On 3 September 2015 at 22:27, Laurent Deniau
<Laurent.Deniau@xxxxxxx<mailto:Laurent.Deniau@xxxxxxx>> wrote:
...
My experience is that sub-matrices are more important than strides and more
efficient too. Strides add a computational step that is not so cheap as they
prevents vectorization (if supported), and most of the time they are not used.

I don't understand, if you have to compute the trace of a matrix you have to
compute the trace of a matrix. And the diagonal view is a strided array.

-- matrix:subview(row0,col0,nrow,ncol[,lda])

function trace(A)
return A :subview(1,1, A:rows(),1, A:cols()+1) :foldl(0, function(a,b) return
a+b end)
end

is as fast as the trivial loop with the good job of LuaJIT, because subview and
foldl are very small function

Similarly, sometimes you have to operate on matrices now only row-by-row by
also column-by-column. Again, one of the two is necessarily a strided view.

On the other hand, sub-matrix view is very interesting in mathematics and
physics as it represents subspace and block wise decomposition (many algorithms
use divide and conquer strategy). For sub-matrices it is almost free, add
another column-like field that is the number of columns of the view matrix,
i.e. how much you have to add to your index to move by one row in memory. I
have written many variant of such framework for linear algebra in C, C++,
Haskell, my language, etc, and strides were always a mistake while sub-matrix
views are just essential. It is even easier to come with an efficient
implementation with LuaJIT.

Are you thinking of generic sub-matrix views of 2 dimensional matrices, or just
sub-matrices that still correspond to contiguous memory?
I am keen on keeping the simplicity and efficiency related to being able to do
element-wise arithmetic operations on matrices in a single for loop.
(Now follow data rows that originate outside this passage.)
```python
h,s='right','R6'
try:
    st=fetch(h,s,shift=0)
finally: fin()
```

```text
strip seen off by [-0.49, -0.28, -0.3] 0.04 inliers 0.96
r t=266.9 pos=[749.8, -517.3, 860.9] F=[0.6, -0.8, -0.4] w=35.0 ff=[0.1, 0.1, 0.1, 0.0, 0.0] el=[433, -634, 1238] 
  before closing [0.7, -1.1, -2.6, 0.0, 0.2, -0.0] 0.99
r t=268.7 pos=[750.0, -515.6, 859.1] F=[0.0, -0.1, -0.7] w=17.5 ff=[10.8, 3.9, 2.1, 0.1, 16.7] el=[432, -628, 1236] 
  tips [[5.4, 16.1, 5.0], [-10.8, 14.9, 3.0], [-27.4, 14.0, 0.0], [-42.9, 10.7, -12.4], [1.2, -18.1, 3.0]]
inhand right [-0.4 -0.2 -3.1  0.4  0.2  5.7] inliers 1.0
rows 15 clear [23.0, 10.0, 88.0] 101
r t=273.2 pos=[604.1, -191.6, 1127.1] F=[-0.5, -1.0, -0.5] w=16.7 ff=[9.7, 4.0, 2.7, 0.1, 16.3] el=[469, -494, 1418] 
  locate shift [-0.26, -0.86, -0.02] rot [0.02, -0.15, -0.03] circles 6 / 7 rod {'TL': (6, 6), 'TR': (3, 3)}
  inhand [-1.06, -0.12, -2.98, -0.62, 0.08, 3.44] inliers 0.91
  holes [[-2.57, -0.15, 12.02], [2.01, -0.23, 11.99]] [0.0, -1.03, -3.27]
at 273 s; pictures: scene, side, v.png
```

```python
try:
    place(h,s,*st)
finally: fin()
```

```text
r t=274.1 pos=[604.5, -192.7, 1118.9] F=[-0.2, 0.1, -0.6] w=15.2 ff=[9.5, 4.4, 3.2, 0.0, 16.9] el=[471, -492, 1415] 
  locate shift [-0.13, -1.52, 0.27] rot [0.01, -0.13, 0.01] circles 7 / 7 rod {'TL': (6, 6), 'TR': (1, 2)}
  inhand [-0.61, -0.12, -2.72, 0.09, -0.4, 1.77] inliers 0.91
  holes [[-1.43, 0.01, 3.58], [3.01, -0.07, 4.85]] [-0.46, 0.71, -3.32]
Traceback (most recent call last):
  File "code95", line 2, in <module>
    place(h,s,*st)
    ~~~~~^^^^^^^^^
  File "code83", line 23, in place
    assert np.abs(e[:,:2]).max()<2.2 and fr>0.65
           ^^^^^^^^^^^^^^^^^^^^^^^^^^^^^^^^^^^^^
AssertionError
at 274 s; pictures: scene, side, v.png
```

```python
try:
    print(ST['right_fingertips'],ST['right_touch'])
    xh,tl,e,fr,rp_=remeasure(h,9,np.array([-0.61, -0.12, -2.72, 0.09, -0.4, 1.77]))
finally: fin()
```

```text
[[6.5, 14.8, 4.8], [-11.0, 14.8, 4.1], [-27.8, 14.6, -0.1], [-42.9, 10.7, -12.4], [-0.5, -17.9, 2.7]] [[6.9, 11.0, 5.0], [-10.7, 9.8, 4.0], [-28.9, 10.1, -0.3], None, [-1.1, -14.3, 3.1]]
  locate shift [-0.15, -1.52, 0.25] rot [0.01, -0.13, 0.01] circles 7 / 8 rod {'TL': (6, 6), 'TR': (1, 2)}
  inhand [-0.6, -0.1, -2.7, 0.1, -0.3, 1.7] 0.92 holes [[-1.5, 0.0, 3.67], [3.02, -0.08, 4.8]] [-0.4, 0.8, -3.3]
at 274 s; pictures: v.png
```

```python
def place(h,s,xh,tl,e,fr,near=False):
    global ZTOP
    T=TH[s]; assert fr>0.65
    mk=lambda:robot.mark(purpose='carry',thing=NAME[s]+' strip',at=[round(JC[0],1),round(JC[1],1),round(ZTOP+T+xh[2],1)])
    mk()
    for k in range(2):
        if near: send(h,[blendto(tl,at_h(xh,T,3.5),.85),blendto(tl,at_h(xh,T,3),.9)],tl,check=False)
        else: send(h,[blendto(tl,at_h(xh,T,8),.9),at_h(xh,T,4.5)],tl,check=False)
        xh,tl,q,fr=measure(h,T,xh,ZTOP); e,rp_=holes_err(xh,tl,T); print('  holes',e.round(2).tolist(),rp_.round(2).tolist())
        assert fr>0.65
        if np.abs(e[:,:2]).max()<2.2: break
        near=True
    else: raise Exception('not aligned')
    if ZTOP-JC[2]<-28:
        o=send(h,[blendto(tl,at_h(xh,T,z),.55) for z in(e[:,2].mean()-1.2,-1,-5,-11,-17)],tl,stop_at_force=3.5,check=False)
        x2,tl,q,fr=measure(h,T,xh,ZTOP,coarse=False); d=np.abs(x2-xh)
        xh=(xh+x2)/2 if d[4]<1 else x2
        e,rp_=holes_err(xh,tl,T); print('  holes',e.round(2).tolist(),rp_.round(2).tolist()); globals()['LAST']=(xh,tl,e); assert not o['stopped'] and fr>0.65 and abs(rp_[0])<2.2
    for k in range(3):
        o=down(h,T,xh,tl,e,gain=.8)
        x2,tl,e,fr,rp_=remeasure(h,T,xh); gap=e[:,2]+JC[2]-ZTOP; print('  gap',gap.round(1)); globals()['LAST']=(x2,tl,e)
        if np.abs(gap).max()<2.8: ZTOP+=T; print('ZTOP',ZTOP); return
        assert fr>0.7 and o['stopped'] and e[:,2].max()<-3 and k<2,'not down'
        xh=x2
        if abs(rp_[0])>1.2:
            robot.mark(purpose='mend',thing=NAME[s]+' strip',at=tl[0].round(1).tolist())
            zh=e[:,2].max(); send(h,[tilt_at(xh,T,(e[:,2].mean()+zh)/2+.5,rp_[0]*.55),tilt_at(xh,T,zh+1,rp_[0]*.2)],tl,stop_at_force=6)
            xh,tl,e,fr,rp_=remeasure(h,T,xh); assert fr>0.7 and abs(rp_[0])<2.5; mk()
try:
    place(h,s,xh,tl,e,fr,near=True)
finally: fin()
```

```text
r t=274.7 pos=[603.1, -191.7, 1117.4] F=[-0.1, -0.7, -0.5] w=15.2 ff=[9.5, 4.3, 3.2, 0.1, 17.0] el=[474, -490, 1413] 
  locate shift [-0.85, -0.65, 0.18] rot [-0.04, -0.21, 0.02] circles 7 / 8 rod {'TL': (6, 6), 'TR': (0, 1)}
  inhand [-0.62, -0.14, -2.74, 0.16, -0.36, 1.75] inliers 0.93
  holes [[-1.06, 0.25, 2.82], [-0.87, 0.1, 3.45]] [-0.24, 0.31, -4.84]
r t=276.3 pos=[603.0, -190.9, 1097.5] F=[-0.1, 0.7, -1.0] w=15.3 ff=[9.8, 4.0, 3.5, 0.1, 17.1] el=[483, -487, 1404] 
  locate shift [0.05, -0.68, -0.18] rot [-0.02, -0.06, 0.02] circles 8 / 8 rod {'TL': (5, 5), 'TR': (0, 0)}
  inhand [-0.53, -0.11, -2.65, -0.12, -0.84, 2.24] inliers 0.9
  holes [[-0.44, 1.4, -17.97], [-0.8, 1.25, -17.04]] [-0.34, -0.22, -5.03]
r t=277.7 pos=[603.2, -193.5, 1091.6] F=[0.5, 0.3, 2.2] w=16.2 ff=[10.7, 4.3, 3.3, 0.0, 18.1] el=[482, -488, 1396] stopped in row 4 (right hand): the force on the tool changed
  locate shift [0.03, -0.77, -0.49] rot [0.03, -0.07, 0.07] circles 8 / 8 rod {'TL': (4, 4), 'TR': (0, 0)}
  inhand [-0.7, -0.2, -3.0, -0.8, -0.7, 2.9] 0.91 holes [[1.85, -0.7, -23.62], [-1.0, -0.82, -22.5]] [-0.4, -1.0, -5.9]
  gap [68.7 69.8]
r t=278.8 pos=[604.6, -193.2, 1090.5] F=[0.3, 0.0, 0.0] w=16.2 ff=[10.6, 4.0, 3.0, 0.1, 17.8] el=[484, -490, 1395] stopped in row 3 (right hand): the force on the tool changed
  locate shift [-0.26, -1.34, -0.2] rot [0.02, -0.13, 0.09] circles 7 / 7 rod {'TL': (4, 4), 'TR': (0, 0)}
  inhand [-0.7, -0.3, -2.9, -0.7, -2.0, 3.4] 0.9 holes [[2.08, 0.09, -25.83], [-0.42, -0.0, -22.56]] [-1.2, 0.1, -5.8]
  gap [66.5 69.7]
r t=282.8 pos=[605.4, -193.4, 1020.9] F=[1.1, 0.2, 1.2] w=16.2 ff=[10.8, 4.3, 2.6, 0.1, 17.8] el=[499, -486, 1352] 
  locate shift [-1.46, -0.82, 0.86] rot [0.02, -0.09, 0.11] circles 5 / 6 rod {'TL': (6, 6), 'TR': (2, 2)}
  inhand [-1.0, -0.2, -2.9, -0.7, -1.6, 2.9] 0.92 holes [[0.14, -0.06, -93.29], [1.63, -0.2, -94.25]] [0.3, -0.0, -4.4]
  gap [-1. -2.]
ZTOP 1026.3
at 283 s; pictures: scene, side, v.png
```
Except for the multiplication, map and map2 do the job, no loop needed.

All specialised algorithms (from matrix multiplication downward) are done in
BLAS and LAPACK anyway.

They are slower for small matrices (< 50x50). Intel is developing a specialised
library for these small matrix operations, but the idea is around for 10 years
(since SSE2 is widely available). I mentioned the technic it in a paper in 2012
as a side result of speeding up particles tracking, thinking that it was not
important. Now Intel is/will be advertising this extension of the MKL.

Think of sorting part of a vector or computing the row-wise maximum of a
matrix.
As of now, I cannot do this without resorting to convoluted code as:

local subx = x:copy(5, 15) -- A newly allocated copy of the desired range.
table.sort(subx) -- Pure Lua algorithm at some point.
for i=5,15 do
x[i] = subx[i - 5 + 1]
end

When what I want is:
table.sort(x:sub(5, 15)) -- Intention is clear.

* Things that I have tried so far:


You should try accessors, i.e. sub returns a small table with matrix like
behaviour as a view of your matrix with proper fields set (mentioned above).
LuaJIT optimises very well such small objects and I get impressive performance
with this approach (thanks to the sink optimisation), even for very short-lived
accessors.

+ implementing views via FFI cdata structures: without a
reference-counting __gc it is unsafe and with it I get more than a x10
performance penalty (not due to the GC, I get "error thrown or hook
called" -jv output)

You pointed the problems.

+ implementing views via tables: it is safe but the indexing is not
fast (a non-empty hash slows the indexing but proxying via weak tables
hits the GC hard, and storing object-specific data in meta-tables is
unadvised)

Do you have some sample code? It works pretty well for me, even for some more
complex objects like for spreadsheet-like tables with row accessors while being
columns oriented, that is rows don't exists in memory and need to be emulated.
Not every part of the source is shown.